- Origin: Bluefield, West Virginia, United States
- Genres: bluegrass
- Years active: 1938–1966
- Past members: Ezra Cline, Charlie Cline, Curly Ray Cline, Larry Richardson, Bobby Osborne, Paul Williams, Jimmy Martin, Ray Morgan

= Lonesome Pine Fiddlers =

American bluegrass band

The Lonesome Pine Fiddlers (1938–1966) were an early bluegrass band. Throughout their formations, they included notable "first generation" bluegrass musicians such as Ezra Cline, Bobby Osborne, Paul Williams, Melvin Goins, Charlie Cline, Curly Ray Cline, and Larry Richardson. The Lonesome Pine Fiddlers were inducted into the International Bluegrass Music Association Hall of Fame in 2009.

==Career==

The group was started by Ezra Cline and his cousins Ireland "Lazy Ned" Cline and Ray "Curly Ray" Cline. The group was originally named "Cousin Ezra and the Lonesome Pine Fiddlers". Ezra played the bass, Ireland the banjo, and Ray the fiddle. After Ireland was killed on D-Day, his other brother Charlie took his place in the band. The Clines came from a large and musically talented family. Ray and Charlie's father, Charlie, was a banjo player while the women in the family, Geraldine and Bobbi, were singers. For reasons unknown, Bobbi and Geraldine never joined the band on the road but often joined in at home, especially when notable Country singers, such as Bill Monroe, Lester Flatt and Earl Scruggs, and Hank Williams, came visiting. Natives of the Gilbert Creek region of southern West Virginia, the original Lonesome Pine Fiddlers worked on radio at WHIS Bluefield, West Virginia.

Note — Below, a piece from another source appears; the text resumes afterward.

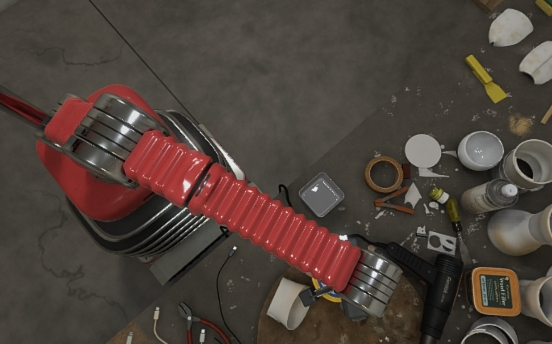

In 1949 the additions of vocalist Bobby Osborne and banjoist Larry Richardson made the Fiddlers into a bluegrass band. The group was first recorded in 1950, releasing a double-sided, shellac disk with the tracks "Don't Forget Me" and "Will I Meet Mother in Heaven" under label Cozy Records. At this time the band consisted of Ezra Cline, Larry Richardson, Ray Morgan, and Bobby Osborne. Throughout the remainder of their career, the Lonesome Pine Fiddlers would record 4 albums under Starday Records and many EPs under RCA Victor, Starday, and others.

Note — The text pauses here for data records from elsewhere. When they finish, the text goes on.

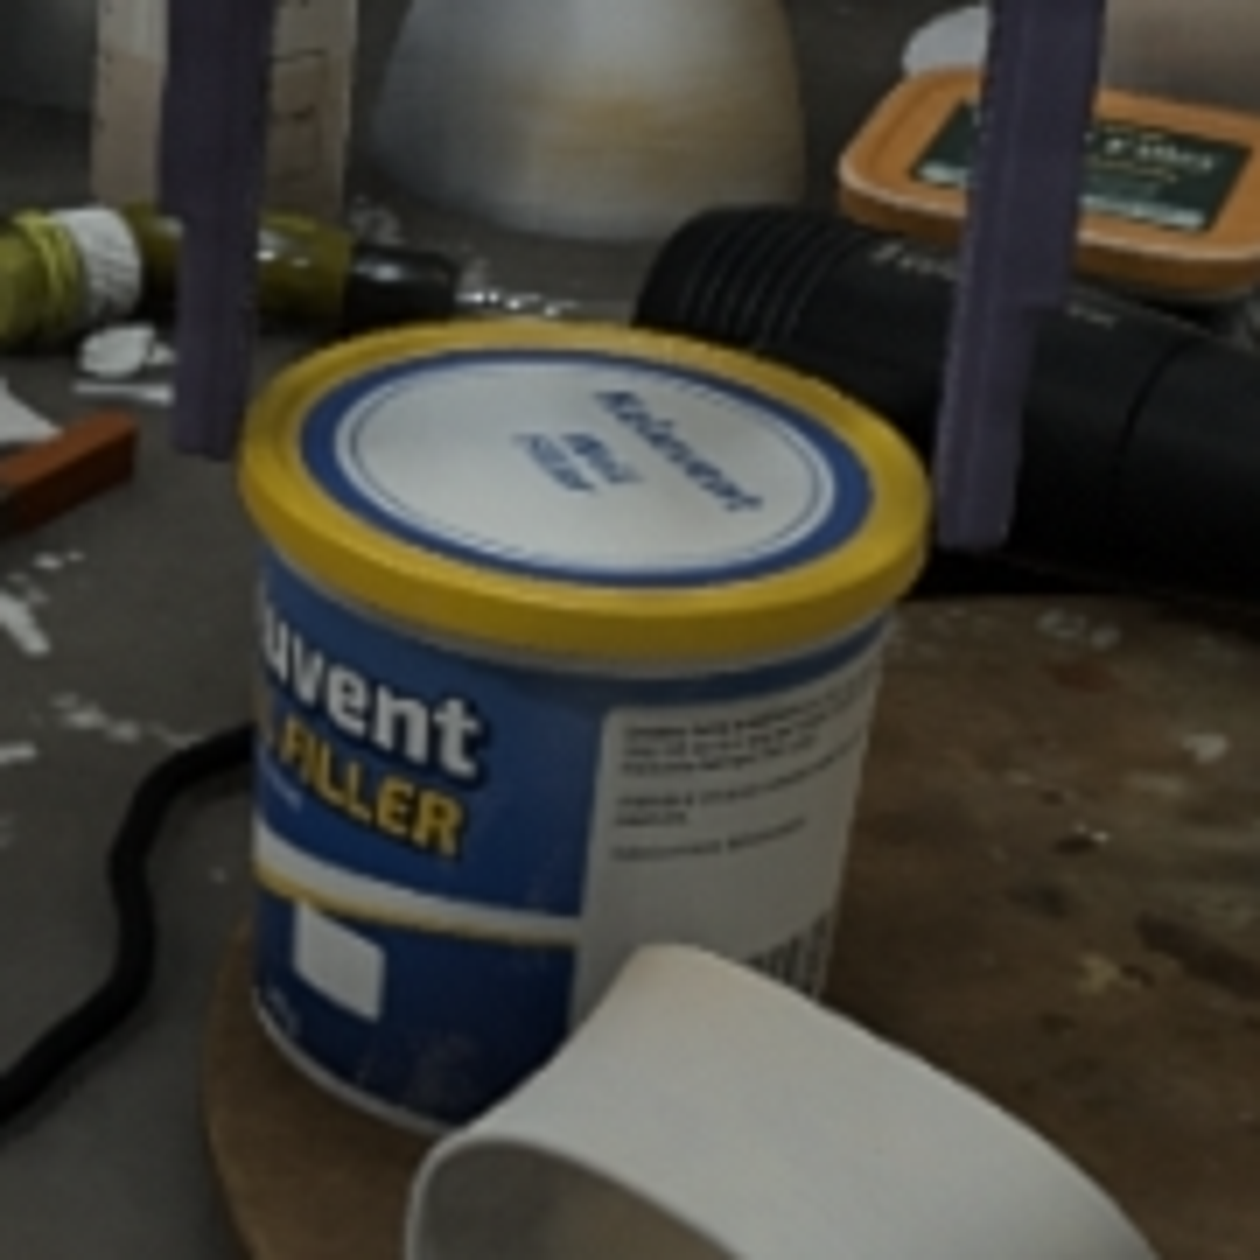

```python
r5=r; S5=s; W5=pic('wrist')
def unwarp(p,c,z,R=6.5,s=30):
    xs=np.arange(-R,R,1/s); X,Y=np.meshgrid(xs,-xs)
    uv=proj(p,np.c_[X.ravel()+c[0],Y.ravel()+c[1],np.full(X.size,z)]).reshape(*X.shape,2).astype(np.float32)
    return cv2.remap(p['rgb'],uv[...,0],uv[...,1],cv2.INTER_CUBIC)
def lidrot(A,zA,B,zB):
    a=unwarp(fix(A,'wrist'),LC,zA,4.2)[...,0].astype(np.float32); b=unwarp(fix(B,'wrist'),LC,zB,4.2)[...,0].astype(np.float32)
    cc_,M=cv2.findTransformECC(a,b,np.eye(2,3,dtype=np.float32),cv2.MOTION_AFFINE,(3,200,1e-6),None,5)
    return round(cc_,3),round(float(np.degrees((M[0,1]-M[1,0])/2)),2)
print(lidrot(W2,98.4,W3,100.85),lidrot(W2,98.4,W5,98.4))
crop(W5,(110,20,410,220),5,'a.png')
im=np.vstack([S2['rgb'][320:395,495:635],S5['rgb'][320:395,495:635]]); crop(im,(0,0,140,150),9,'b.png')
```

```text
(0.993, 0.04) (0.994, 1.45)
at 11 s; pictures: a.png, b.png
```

When the Lonesome Pine Fiddlers resumed regular daily broadcasts, Charlie, who played multiple instruments, joined them on a regular basis. Charlie returned to the Fiddlers briefly before becoming a member of Bill Monroe's Blue Grass Boys. During 1952–1955, Charlie worked off and on with Monroe, recording some 38 songs, all on Decca. It has been said that he played every instrument at one time or another in the Monroe group except mandolin. Charlie spent most of 1953 back with the Lonesome Pine Fiddlers working at WJR radio in Detroit. When Ezra brought the band to Pikeville, Kentucky, in November, Charlie rejoined Bill Monroe. In 1954, Charlie played lead guitar on a session with the Stanley Brothers and one on RCA with the Fiddlers, even though he was not otherwise working with them at the time. He also worked briefly as a sideman with the Osborne Brothers. By 1958, Charlie (electric lead guitar) and his wife, Lee (electric bass), had rejoined Ezra and Curly Ray in the Lonesome Pine Fiddlers, who were experimenting with a more modern sound and working a TV show in Huntington, West Virginia, in addition to daily radio in Pikeville.

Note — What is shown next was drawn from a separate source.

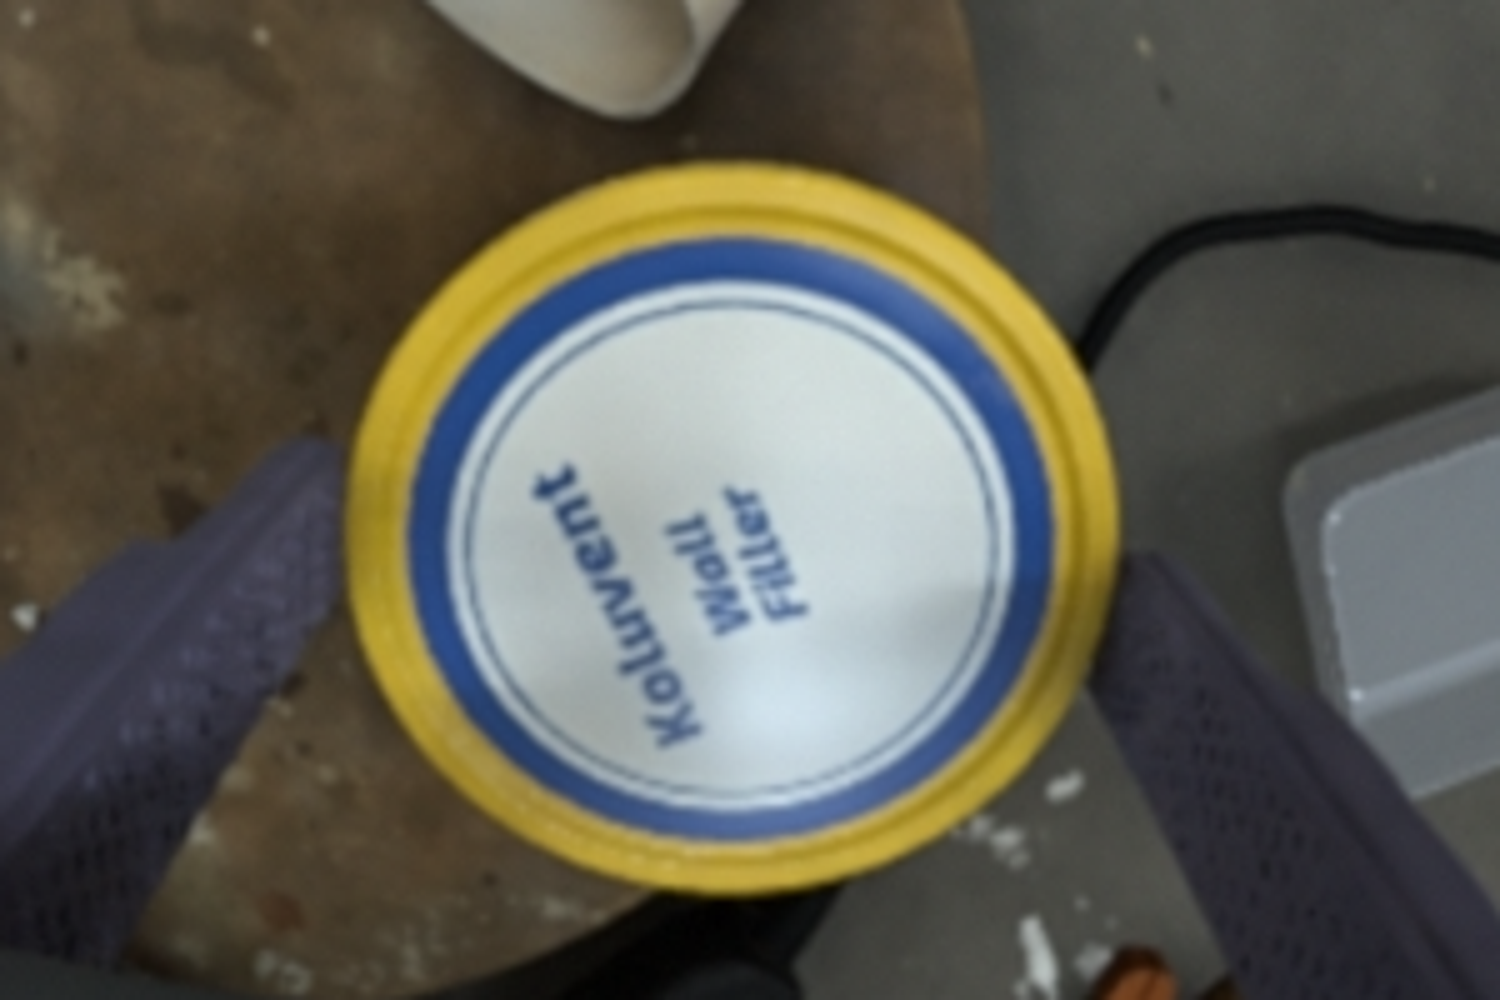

On October 1, 2009, the Lonesome Pine Fiddlers were inducted into the International Bluegrass Hall of Fame. Bobby Osborne, Melvin Goins, and Paul Williams received the band's award during a ceremony at the Ryman Auditorium (the original home of the Grand Ole Opry). A performance of The Lonesome Pine Fiddlers' tune "Pain In My Heart" by Osborne, Goins, and Williams was included in the closing act of the awards ceremony.

==Bibliography==

- Rosenberg, Neil V. Bluegrass: A History. University of Illinois Press. 1985.
- Wright, John. Travelling the High Way Home: Ralph Stanley and the World of Traditional Bluegrass Music. University of Illinois Press. 1993.